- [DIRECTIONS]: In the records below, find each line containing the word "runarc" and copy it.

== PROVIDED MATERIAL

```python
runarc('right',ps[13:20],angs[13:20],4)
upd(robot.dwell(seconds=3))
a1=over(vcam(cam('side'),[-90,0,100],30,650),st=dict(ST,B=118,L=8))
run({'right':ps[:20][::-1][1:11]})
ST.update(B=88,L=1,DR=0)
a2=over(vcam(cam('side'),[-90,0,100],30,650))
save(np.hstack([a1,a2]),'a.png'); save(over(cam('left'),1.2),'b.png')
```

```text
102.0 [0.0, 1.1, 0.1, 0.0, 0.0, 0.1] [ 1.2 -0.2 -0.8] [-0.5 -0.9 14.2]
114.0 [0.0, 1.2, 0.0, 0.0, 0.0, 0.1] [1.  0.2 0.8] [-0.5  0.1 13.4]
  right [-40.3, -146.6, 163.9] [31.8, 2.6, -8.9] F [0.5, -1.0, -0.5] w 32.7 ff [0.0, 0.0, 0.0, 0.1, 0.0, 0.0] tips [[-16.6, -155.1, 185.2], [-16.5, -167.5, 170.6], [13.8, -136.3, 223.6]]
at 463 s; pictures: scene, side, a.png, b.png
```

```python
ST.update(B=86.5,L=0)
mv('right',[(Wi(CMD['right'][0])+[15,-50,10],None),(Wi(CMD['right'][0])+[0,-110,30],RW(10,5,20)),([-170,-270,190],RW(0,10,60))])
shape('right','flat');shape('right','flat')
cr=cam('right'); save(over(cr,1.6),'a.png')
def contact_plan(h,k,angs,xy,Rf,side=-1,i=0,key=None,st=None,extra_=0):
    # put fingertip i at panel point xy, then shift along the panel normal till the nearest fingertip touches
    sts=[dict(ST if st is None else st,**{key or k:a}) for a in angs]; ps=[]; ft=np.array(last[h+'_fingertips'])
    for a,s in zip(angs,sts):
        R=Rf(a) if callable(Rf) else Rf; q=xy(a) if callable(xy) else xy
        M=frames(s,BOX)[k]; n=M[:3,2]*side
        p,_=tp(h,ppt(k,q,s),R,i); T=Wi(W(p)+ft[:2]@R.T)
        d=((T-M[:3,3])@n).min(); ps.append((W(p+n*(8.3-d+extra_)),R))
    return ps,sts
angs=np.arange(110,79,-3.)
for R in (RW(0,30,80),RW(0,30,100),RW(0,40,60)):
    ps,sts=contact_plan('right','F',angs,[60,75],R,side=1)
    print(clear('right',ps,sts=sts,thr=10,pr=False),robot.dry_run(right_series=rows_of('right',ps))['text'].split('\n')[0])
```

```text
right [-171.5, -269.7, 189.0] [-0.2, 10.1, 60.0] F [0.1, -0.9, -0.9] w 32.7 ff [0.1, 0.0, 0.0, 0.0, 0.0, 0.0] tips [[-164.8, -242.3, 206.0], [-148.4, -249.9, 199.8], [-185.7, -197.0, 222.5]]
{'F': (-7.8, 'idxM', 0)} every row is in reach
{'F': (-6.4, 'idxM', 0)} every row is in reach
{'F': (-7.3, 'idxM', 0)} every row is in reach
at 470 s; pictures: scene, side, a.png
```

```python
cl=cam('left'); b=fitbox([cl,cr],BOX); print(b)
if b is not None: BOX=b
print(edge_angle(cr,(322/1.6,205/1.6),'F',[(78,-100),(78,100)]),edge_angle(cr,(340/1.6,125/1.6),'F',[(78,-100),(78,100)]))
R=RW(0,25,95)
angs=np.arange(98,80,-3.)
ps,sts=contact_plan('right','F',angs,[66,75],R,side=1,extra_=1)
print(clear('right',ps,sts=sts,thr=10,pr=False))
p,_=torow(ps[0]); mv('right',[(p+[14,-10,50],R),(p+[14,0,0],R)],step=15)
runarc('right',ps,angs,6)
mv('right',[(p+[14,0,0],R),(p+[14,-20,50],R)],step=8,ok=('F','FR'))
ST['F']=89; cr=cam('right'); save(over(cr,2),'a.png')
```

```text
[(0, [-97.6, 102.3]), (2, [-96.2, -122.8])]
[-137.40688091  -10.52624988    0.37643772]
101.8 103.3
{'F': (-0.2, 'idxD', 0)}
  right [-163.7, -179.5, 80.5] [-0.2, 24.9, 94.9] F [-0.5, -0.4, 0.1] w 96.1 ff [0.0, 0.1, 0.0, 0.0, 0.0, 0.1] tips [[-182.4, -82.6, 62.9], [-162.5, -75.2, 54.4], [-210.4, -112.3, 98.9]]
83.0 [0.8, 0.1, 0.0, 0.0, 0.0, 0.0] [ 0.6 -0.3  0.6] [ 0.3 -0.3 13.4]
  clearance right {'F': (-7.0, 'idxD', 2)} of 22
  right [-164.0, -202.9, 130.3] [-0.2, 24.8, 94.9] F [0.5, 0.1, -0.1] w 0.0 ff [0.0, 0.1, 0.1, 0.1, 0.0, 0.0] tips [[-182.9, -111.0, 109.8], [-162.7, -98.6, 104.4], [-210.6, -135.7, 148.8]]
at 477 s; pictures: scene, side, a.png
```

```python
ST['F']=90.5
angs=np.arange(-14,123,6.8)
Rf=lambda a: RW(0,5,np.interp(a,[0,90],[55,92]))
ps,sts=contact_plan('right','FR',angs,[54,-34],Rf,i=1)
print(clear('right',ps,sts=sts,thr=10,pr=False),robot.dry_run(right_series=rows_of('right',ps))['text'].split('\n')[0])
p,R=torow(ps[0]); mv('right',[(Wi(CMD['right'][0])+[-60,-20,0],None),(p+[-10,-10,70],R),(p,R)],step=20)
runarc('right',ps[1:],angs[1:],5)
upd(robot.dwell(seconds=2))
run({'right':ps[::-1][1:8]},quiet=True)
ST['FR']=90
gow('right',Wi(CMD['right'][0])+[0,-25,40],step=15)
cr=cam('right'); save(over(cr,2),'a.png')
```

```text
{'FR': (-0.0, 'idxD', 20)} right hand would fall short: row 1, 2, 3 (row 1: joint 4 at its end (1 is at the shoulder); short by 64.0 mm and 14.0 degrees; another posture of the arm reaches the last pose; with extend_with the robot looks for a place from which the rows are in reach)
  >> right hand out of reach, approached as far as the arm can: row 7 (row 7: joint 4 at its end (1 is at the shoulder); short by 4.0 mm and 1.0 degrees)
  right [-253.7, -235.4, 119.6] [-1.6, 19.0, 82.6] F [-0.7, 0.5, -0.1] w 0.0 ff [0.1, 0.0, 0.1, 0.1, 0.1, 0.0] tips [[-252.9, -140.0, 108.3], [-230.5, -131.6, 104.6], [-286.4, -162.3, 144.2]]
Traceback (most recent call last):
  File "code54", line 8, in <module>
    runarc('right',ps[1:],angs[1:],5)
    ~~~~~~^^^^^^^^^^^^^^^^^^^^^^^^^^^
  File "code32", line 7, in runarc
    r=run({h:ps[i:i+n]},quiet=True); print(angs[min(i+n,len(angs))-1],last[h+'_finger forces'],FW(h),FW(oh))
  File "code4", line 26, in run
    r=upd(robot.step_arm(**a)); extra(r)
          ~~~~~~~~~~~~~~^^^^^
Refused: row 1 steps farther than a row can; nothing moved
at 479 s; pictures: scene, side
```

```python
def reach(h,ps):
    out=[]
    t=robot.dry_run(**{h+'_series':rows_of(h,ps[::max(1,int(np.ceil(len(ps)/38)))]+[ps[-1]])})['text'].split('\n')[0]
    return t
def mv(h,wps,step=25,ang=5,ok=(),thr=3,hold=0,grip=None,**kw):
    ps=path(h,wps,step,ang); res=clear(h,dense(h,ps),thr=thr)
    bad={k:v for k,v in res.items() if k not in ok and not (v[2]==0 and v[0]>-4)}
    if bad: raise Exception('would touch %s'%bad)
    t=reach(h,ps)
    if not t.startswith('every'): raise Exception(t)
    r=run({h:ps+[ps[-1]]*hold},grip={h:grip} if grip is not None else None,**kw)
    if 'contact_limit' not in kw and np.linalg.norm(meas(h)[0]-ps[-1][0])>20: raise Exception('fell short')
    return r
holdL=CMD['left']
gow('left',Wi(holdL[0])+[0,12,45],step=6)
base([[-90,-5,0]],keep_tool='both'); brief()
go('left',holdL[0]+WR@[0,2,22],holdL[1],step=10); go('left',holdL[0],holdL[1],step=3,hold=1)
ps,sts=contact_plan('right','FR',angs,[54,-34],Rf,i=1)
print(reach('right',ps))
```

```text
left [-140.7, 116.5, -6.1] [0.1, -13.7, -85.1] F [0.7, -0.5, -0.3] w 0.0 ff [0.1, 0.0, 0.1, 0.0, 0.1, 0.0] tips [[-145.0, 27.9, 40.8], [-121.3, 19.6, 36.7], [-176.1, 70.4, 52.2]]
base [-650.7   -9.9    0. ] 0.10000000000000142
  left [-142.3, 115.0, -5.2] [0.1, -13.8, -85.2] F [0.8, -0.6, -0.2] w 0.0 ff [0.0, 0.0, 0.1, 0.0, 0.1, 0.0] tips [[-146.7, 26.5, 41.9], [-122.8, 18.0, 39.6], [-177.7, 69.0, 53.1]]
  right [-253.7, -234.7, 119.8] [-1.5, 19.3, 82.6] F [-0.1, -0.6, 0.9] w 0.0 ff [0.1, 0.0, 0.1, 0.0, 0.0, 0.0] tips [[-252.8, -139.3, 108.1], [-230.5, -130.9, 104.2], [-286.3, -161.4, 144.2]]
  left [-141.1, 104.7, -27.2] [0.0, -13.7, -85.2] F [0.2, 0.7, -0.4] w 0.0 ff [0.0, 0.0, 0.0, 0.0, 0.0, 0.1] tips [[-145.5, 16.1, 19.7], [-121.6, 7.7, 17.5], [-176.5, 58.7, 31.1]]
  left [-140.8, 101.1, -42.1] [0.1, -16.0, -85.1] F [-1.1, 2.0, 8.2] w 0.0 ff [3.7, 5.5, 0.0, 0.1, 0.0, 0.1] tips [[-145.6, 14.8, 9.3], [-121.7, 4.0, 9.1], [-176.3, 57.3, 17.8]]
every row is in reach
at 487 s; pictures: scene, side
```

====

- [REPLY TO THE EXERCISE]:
runarc('right',ps[13:20],angs[13:20],4)
runarc('right',ps,angs,6)
runarc('right',ps[1:],angs[1:],5)
    runarc('right',ps[1:],angs[1:],5)
  File "code32", line 7, in runarc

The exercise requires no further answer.